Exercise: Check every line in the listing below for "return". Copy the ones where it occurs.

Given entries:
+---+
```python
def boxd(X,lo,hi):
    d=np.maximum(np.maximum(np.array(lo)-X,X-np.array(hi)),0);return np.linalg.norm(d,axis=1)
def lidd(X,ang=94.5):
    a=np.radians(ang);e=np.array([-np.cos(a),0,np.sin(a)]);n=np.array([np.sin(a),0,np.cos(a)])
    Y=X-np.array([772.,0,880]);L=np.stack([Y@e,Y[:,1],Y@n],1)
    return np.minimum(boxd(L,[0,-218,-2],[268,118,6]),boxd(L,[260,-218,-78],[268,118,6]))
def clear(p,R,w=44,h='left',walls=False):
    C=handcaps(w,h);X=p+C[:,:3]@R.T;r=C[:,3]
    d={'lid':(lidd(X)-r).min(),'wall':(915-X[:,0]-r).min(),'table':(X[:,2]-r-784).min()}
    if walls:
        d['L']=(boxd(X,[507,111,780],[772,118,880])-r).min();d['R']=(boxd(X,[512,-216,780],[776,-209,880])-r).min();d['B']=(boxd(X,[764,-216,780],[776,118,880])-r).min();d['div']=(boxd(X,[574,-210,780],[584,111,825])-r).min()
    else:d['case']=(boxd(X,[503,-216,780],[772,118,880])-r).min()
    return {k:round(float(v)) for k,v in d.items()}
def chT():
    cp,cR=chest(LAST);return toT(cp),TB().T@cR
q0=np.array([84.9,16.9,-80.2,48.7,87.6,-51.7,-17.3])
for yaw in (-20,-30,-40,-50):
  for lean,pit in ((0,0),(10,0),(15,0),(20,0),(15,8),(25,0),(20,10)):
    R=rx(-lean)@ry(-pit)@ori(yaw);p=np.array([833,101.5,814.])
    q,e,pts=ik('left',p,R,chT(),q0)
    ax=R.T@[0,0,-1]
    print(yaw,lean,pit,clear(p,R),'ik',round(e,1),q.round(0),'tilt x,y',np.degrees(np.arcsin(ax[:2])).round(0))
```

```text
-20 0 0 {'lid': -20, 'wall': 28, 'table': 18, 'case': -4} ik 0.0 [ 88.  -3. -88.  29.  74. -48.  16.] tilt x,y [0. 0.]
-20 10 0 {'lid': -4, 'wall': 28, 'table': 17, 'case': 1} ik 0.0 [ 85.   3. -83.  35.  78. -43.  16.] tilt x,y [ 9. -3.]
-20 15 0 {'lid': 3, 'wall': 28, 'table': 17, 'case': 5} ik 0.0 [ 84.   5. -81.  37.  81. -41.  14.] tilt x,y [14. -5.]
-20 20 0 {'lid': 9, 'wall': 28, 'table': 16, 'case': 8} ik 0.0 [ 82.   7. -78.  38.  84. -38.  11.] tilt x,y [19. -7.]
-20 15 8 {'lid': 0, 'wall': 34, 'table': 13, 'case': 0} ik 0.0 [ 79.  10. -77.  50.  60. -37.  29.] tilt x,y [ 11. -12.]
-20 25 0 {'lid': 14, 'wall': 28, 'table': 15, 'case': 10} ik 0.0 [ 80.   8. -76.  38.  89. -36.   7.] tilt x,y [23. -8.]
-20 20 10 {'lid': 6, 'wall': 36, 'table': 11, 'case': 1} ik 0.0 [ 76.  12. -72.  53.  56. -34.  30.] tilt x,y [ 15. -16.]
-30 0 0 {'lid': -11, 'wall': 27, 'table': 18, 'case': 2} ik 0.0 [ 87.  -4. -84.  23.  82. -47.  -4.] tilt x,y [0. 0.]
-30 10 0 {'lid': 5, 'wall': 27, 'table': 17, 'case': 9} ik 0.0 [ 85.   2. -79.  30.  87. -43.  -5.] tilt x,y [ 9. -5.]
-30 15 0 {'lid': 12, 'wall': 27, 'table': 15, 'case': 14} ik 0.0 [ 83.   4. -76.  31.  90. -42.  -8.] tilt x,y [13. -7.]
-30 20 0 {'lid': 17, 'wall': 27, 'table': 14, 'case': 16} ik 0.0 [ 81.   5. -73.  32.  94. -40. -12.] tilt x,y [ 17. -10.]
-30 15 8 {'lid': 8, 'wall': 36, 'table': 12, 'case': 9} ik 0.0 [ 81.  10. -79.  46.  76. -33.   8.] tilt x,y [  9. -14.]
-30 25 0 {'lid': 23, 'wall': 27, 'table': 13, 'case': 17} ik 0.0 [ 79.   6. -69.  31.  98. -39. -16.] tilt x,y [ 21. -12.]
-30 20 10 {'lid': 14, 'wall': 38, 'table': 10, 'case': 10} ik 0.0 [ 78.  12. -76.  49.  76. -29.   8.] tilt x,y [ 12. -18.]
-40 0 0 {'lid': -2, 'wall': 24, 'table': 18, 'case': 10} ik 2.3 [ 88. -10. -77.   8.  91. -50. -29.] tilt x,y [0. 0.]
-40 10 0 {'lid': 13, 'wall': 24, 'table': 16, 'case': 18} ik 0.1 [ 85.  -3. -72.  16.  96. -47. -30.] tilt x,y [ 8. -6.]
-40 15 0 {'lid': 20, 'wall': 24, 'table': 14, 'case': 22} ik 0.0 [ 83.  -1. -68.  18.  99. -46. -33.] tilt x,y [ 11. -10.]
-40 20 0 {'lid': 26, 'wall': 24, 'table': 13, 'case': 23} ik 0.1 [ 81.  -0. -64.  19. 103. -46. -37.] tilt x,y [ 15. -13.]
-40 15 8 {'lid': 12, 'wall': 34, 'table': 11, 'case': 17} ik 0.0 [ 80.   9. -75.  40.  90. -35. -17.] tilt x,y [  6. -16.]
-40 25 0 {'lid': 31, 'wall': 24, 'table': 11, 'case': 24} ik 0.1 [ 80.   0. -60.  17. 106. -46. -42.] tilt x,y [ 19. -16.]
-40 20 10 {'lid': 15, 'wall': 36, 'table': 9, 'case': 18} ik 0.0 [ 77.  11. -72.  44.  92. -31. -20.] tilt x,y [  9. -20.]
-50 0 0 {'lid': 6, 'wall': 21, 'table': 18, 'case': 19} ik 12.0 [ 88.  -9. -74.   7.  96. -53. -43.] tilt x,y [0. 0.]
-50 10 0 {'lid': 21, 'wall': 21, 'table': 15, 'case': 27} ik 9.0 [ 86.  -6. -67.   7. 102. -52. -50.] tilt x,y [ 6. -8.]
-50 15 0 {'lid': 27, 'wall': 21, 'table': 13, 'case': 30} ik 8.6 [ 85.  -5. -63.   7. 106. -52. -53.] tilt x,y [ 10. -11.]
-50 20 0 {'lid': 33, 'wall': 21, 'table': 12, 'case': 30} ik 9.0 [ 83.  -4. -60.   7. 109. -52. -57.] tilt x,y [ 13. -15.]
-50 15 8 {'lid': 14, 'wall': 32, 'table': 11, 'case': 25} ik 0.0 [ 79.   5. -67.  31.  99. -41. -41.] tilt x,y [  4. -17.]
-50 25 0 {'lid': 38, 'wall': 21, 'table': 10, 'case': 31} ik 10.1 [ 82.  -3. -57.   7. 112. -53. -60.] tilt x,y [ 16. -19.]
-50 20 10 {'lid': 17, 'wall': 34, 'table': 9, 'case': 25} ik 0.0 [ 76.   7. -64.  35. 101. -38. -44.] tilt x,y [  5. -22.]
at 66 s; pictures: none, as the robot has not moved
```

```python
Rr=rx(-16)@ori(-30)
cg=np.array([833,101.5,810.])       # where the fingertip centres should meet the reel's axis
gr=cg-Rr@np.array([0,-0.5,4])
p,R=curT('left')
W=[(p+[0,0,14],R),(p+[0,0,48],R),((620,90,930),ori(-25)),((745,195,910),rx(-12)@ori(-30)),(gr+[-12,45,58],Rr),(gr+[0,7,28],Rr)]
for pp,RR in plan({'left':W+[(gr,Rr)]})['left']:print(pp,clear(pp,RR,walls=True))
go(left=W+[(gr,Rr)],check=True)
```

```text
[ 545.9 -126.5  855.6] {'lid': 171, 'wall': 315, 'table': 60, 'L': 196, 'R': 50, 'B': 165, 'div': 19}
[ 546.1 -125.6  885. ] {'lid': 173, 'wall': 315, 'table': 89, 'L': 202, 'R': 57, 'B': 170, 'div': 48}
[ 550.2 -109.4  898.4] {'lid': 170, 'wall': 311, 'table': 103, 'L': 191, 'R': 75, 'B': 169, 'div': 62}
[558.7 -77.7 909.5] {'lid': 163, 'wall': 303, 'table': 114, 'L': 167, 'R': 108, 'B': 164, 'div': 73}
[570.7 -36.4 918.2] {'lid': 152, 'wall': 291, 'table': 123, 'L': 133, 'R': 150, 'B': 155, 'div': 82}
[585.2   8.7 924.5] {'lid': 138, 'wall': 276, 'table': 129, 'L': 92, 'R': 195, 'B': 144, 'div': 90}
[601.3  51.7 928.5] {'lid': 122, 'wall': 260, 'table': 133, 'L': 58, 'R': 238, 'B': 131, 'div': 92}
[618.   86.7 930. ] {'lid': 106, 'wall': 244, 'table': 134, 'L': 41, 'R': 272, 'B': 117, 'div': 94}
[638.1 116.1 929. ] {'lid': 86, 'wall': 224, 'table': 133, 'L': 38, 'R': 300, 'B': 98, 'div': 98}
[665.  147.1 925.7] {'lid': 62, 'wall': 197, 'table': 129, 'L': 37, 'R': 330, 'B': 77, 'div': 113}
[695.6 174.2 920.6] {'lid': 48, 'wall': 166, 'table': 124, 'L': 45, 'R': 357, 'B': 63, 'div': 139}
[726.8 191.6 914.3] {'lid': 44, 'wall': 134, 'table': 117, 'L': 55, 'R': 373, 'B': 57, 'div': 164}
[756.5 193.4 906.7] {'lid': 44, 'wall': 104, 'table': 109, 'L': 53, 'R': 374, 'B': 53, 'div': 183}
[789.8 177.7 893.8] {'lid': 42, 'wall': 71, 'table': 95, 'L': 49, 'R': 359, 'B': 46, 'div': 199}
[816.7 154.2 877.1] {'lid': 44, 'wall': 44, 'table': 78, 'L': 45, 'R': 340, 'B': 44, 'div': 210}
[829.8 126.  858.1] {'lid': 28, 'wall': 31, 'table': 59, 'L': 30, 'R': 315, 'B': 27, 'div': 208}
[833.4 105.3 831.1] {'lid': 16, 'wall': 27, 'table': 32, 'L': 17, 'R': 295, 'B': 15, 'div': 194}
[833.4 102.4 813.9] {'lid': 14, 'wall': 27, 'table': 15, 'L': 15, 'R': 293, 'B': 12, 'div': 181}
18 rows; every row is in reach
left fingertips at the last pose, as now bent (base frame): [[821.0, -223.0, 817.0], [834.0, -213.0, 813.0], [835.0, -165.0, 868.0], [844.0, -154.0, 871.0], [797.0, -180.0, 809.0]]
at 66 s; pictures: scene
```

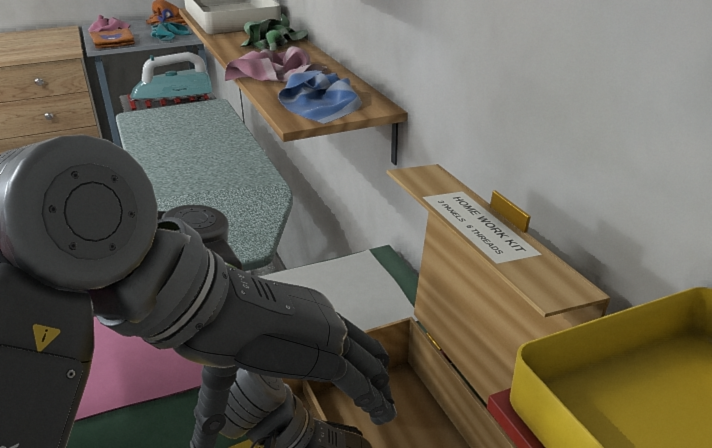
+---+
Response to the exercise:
    d=np.maximum(np.maximum(np.array(lo)-X,X-np.array(hi)),0);return np.linalg.norm(d,axis=1)
    return np.minimum(boxd(L,[0,-218,-2],[268,118,6]),boxd(L,[260,-218,-78],[268,118,6]))
    return {k:round(float(v)) for k,v in d.items()}
    cp,cR=chest(LAST);return toT(cp),TB().T@cR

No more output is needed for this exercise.